2. Strengthen Anti-Corruption Institutions:
• Grant full autonomy to the EFCC and ICPC, and ensure prosecution of high-profile cases without political interference.
3. Electoral Reforms:
• Introduce electronic voting and real-time result transmission to enhance transparency. Strengthen INEC’s independence to prevent manipulation.
4. Economic Diversification:
• Revive agriculture through subsidies and mechanization, and invest in manufacturing and tech to create jobs and reduce oil dependency.
5. Infrastructure Development:
• Partner with private investors to improve power, transport, and digital infrastructure. Adopt South Africa’s public-private partnership model for energy projects.
6. Youth Empowerment:
• Expand access to quality education and vocational training.
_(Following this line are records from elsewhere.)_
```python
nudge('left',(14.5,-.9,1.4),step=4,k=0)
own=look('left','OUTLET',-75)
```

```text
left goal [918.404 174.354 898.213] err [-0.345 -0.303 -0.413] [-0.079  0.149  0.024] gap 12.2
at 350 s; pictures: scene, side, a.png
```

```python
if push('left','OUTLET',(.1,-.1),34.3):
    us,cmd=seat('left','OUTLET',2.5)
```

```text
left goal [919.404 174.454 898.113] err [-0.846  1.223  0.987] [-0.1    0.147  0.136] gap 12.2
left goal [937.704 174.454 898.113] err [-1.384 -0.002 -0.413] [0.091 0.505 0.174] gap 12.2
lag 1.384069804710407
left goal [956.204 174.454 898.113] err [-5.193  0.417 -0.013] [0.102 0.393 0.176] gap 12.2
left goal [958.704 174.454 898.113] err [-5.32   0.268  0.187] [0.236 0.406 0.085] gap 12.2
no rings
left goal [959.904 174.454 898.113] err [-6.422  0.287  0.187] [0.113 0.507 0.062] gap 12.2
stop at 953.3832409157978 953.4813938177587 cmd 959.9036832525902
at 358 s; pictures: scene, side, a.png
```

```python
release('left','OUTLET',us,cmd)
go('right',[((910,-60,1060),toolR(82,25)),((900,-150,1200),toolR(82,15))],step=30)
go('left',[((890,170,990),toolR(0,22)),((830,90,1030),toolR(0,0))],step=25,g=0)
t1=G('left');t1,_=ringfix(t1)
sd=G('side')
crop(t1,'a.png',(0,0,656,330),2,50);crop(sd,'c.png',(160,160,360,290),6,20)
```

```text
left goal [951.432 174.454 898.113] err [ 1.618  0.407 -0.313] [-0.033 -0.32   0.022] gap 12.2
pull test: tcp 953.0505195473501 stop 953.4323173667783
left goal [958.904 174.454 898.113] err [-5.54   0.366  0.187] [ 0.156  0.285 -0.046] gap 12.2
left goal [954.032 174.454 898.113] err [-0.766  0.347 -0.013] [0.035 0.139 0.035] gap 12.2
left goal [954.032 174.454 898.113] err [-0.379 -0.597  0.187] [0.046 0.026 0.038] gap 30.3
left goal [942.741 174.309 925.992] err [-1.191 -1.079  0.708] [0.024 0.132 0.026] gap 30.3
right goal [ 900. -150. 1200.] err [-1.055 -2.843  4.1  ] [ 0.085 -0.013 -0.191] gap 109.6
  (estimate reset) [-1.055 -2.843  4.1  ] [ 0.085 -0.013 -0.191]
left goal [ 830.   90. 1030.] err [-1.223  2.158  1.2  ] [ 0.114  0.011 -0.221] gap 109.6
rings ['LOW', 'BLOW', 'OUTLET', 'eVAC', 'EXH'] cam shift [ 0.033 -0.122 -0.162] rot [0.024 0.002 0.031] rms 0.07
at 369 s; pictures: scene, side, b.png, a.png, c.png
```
Create platforms for youth participation in governance, similar to Rwanda’s YouthConnekt.
7. Judicial Independence:
• Insulate the judiciary from political influence through transparent appointment processes and adequate funding.

Conclusion
Nigeria’s failure to achieve its developmental potential since independence is a story of missed opportunities, rooted in leadership failures, corruption, and systemic inefficiencies. In contrast, countries like Rwanda, Ghana, Mauritius, Seychelles, South Africa, Singapore, Malaysia, South Korea, the UAE, and Vietnam have demonstrated that good governance—characterized by visionary leadership, anti-corruption measures, and inclusive policies—can transform nations within decades. Nigeria’s youths, with their demographic advantage, hold the key to resetting the country’s trajectory. By demanding credible elections, holding leaders accountable, and actively participating in governance, they can ensure that Nigeria fulfills its promise as the true “Giant of Africa.” The time for change is now—Enough is Enough.